The instrument proposed by the Center for the Cassini mission does the same kind of atmospheric measurements as the one they will build for CRAF, but each instrument has a different design because they are going to different places, Dr. Heelis said.

“Cassini is a mission to Saturn,” said Dr. Heelis. “And it will orbit the planet and obtain detailed information about its moon, Titan. Our (Cassini in-strument) is principally designed to diagnose the atmosphere of Titan.”

Both missions will send out probes. According to a NASA report, CRAF will drive a probe into the comet’s nucleus, and Cassini will send an instrument probe into Titan’s atmosphere.

Despite many similarities, each mission is, of course, unique.

“The most interesting part of the CRAF mission is that the comet is the most primordial matter in the solar system, so that if we get a good look at that stuff, that’s what the rest of the solar system evolved from. We get ideas about the evolution of the planets by looking at the oldest matter in the solar system,” said Dr. Heelis.

The Cassini project to Saturn — a planet more primordial than Earth but less primordial than a comet — offers scientists a look at part of the evolutionary process of planets, according to NASA’s report on the projects.

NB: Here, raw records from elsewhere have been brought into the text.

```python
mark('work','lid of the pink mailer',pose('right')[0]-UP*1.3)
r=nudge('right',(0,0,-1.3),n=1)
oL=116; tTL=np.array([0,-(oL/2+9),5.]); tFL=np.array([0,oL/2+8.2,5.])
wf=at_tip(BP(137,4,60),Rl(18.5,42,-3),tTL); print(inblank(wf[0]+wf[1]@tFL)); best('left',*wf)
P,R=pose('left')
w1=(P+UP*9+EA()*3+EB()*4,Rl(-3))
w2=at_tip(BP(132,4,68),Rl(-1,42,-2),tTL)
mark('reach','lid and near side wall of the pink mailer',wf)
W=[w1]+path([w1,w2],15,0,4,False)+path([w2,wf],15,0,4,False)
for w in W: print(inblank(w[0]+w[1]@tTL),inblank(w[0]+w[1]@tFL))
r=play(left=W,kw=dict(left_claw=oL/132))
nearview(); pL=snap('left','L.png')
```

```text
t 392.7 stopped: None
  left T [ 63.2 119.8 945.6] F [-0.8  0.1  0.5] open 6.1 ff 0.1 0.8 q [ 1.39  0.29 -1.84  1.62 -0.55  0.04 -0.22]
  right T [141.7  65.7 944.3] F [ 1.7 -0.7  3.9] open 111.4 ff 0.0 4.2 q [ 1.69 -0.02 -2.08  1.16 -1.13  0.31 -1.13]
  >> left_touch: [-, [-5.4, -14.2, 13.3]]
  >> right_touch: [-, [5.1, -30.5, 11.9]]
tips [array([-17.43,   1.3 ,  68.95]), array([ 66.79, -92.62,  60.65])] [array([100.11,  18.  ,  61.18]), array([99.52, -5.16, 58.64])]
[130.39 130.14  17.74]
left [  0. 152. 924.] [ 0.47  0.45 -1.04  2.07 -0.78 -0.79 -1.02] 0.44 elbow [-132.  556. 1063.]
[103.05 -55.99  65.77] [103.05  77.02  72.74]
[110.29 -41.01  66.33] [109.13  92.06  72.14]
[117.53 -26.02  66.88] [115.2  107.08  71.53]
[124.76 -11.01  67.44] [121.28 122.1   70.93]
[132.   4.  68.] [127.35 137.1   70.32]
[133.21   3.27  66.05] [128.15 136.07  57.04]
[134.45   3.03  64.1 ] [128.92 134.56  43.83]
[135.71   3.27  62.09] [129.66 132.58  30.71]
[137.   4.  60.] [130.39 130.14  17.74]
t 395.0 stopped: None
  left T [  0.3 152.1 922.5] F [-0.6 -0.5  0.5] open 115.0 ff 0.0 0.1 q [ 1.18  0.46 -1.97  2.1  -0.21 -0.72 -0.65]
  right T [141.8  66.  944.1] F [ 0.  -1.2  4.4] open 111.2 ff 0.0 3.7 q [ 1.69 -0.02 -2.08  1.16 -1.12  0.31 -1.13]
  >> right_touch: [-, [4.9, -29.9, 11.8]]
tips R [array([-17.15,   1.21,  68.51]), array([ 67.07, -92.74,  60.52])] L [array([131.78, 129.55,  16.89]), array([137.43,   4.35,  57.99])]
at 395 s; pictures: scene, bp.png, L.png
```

Cassini, however, also “represents an opportunity to study a body that has a dense atmosphere and interacts with a magnetic field,” Dr. Heelis said. The Earth’s atmosphere, he said, interacts with the magnetic field of the sun, and Titan’s atmosphere interacts with Saturn’s magnetic field. Dr. Heelis said that Titan, unlike Earth, has no magnetic field of its own, but correlations can still be made.

Currently the Center analyzes data closer to home. Dr. Heelis said there are “spacecraft out there right now sending data to the ground and back to us for analysis concerned with the atmosphere of Earth.”

“Future EOS (earth observing system) missions are scheduled for 1996,” he said. “That’s a big mission to diagnose the environment of earth and man’s effect on it. It’s part of the global change initiative.”

Analyzing data gathered by other NASA space missions has been an ongoing activity at the Center for some time. NASA’s 1975 Viking mission to Mars and its 1978 Pioneer/Venus mission are two planetary missions UTD has been involved in, but now, according to Dr. Heelis, the data interpretation is mostly finished.

Much of the analysis is done by graduate students, and many of them go on to work for NASA at the Applied Physics Lab in Washington, D. C., Dr. Heelis said.

Because of the time element involved in many space projects, Dr. Heelis said the Center recruits at the high school level. As an example, he said the graduate student who will analyze data from Saturn and its moon Titan is now in elementary school.

Unwilling to allow any potential recruiting opportunity to slip by, he quickly added: “If there are any graduate students out there wanting to work in space physics, come see me. We’re doing lots of stuff right now.”